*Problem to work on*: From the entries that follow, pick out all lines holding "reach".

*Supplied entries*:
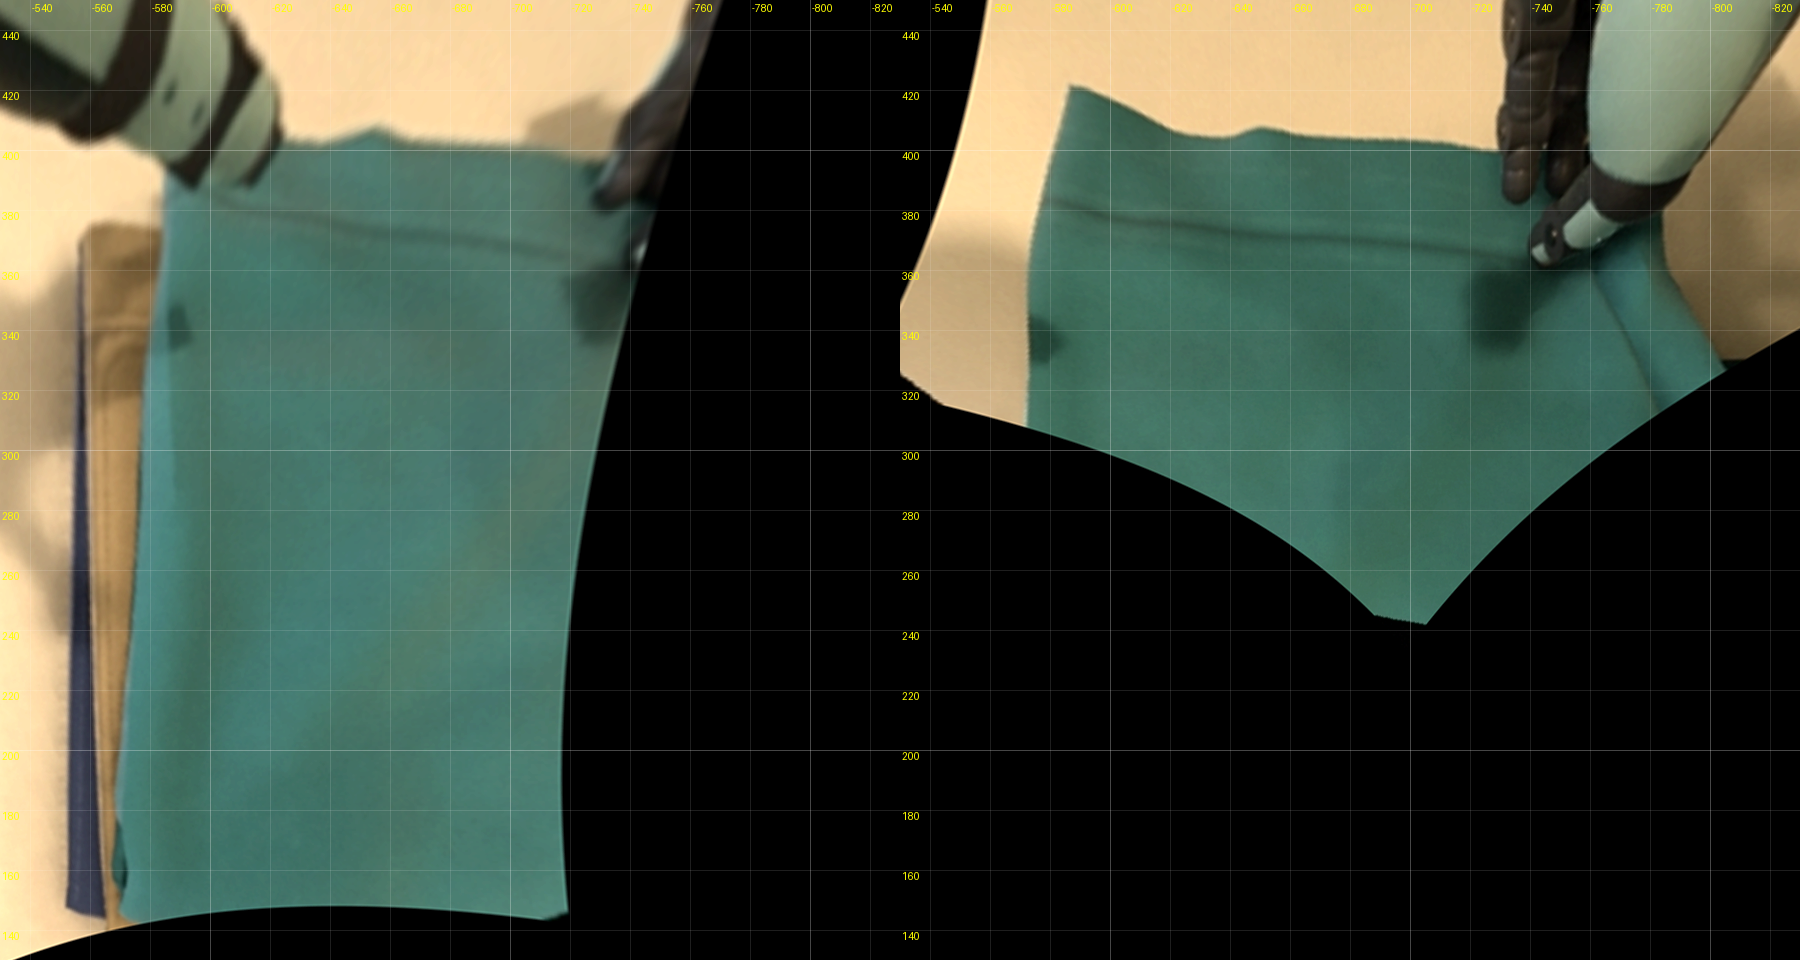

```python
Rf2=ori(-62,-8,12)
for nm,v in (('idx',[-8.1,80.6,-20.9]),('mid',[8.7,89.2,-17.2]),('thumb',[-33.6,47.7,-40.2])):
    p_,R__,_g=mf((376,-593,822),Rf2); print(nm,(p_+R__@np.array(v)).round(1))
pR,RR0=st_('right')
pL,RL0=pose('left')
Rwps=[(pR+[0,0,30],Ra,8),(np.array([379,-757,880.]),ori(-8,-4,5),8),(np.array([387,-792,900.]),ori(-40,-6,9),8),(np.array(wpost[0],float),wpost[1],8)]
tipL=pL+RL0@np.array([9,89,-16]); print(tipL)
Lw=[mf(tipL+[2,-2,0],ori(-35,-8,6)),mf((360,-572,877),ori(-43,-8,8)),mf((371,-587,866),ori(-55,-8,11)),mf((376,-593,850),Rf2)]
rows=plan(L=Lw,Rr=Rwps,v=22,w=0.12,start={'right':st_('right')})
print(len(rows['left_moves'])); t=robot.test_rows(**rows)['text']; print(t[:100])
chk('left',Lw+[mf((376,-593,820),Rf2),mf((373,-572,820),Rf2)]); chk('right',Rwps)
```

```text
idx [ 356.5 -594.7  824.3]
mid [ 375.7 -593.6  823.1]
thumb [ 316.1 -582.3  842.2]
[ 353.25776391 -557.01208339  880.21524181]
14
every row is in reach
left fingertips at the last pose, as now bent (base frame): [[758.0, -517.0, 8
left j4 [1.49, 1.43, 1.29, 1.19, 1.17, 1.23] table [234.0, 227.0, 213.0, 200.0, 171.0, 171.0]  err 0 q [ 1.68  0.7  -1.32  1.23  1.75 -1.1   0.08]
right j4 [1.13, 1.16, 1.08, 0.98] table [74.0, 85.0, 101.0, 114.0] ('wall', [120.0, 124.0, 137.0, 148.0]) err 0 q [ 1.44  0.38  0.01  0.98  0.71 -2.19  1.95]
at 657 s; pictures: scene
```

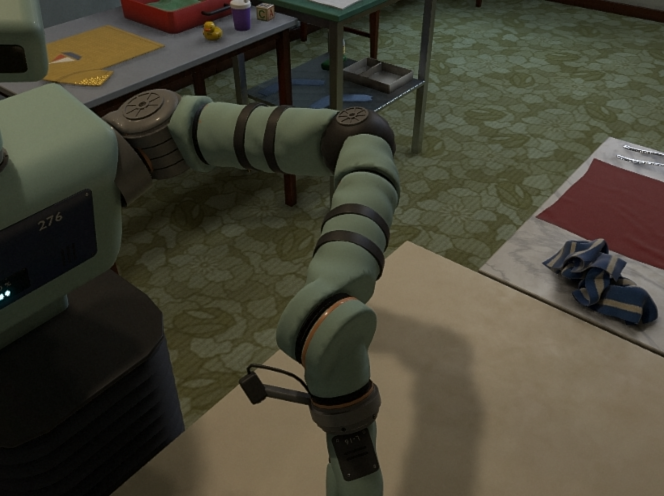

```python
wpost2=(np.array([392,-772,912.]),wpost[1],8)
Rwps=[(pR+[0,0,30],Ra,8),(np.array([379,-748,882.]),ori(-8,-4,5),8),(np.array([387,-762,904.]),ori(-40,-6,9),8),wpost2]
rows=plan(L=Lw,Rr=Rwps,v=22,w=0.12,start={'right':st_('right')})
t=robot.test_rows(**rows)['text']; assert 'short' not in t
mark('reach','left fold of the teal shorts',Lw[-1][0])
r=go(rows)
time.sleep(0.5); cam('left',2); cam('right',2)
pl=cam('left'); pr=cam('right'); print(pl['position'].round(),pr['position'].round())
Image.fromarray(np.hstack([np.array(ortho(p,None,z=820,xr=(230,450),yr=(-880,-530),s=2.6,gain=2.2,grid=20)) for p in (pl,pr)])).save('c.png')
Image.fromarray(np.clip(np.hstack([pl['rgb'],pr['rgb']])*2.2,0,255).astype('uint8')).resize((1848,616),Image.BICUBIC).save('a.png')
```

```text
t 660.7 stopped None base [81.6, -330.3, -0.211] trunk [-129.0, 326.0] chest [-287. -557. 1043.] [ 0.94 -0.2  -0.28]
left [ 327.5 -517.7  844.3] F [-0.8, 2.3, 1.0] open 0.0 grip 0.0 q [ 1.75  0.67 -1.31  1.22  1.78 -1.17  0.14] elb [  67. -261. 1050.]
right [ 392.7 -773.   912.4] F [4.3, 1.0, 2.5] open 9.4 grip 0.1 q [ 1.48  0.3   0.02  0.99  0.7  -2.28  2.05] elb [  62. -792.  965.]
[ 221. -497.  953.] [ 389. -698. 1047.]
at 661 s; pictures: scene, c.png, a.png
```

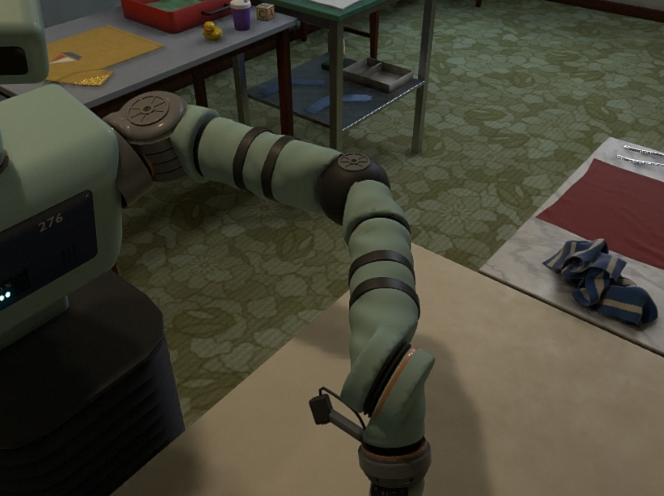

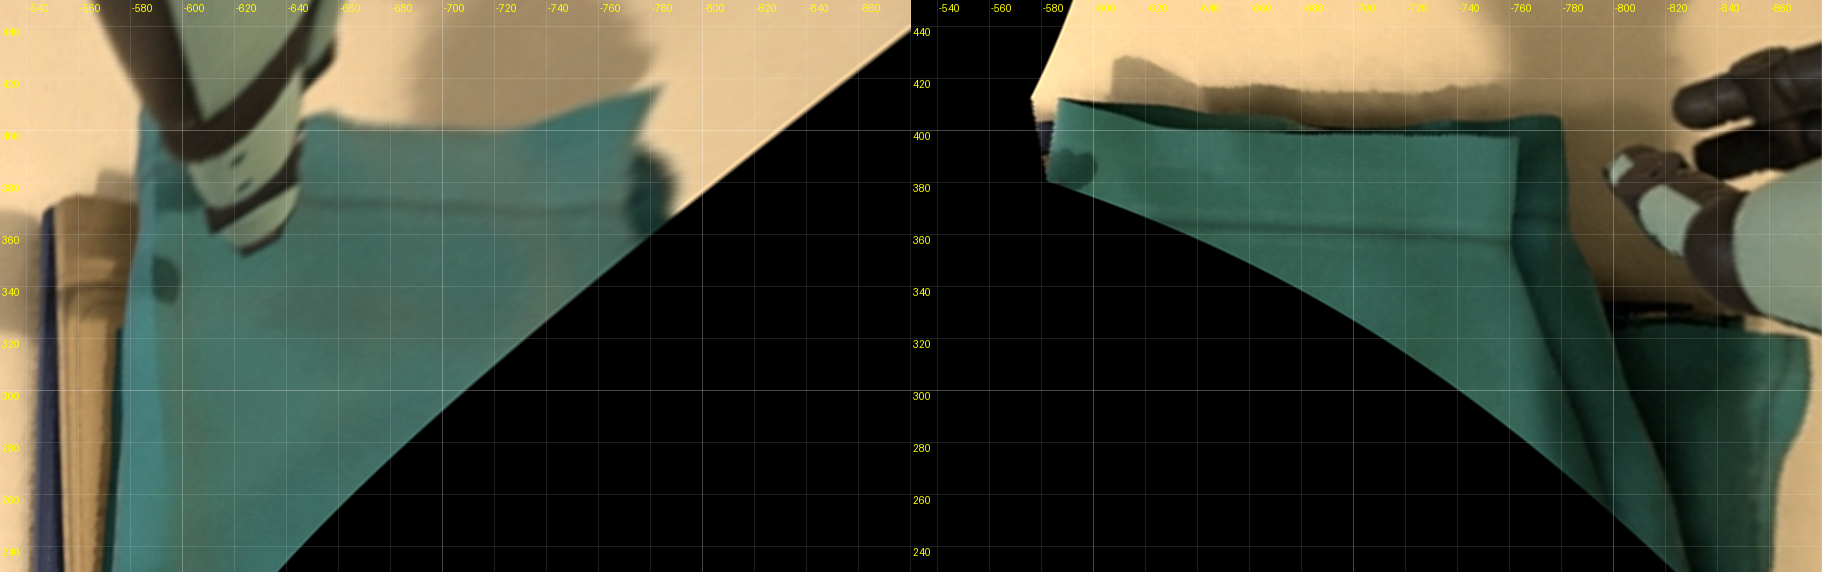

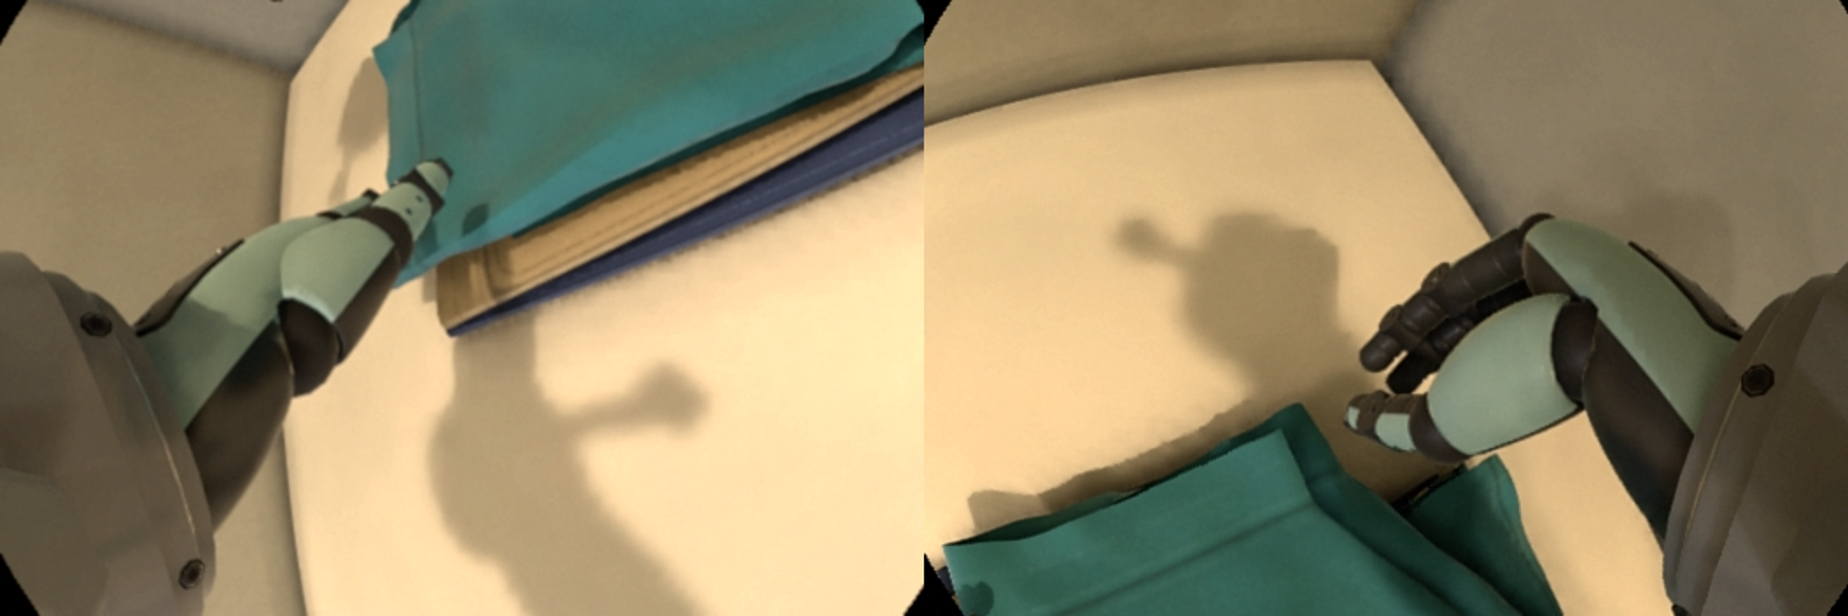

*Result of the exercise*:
every row is in reach
mark('reach','left fold of the teal shorts',Lw[-1][0])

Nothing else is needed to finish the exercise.